La precisazione mi sembra necessaria, in quanto già alcuni giorni orsono ne avevo letto sulla stampa ebraica, con firme che non credo di poter definire strettamente laiche. Premetto che, rispetto all’ebraismo, il termine “laico” non mi sembra appropriato e chiedo scusa se al momento non ne trovo altro più idoneo. Fatto sta che, al momento, sento la necessità di affrontare anche io la questione, sia pure dal mio modestissimo punto di vista di ebrea romana, che finora ha preferito tirarsi fuori dalla mischia.
Ho taciuto, infatti, a proposito della “questione ciambellette”, pensando che maestri più esperti di me e di tutte le altre donne del volgo, avessero miglior diritto di parlare. E ho fatto Pesach senza ciambellette. Ho taciuto sulla separazione tra uomini e donne in sinagoga, anche in occasione di conferenze e altri incontri non rituali.

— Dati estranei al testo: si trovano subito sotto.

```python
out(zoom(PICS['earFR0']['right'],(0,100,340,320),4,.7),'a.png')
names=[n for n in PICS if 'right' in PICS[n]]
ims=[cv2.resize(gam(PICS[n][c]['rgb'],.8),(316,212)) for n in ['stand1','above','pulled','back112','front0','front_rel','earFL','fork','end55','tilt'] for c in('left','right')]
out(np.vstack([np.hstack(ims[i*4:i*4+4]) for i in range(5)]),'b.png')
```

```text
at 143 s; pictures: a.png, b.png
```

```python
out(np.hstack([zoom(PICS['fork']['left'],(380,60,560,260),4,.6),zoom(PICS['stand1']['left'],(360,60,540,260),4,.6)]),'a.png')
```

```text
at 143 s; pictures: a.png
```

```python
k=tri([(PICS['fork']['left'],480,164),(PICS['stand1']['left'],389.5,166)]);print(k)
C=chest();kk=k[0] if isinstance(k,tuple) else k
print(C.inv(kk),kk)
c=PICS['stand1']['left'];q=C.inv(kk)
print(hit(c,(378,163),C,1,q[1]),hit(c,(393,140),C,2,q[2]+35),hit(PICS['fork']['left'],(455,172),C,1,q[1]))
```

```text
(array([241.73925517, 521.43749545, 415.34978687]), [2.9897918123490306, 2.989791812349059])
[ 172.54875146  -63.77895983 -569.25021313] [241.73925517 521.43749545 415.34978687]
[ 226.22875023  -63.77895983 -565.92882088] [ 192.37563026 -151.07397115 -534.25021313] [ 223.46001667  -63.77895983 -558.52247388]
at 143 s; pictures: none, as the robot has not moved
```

Mi sono limitata a non partecipare. Adesso però, forte dell’insegnamento rabbinico sulla importanza dell’interrogazione continua, fra tutti e a tutti i livelli, vorrei chiedere ai nostri rabbini come mai non affrontano l’argomento dei diktat ultraortodossi, che oltre a scuotere Israele sta turbando l’intera diaspora al punto di trovare spazio nei giornali-radio italiani.
Conosco alcuni dei nostri rabbini e li considero maestri anche per il rispetto, l’affetto e l’ascolto che dedicano alle loro spose, per cui mi chiedo: come mai non prendono la parola?
Aspettano forse, nella forse ancora troppo laica Roma, di andare a spasso con le loro spose, non tenendosele accanto, ma sorridendo loro da un marciapiede all’altro della strada?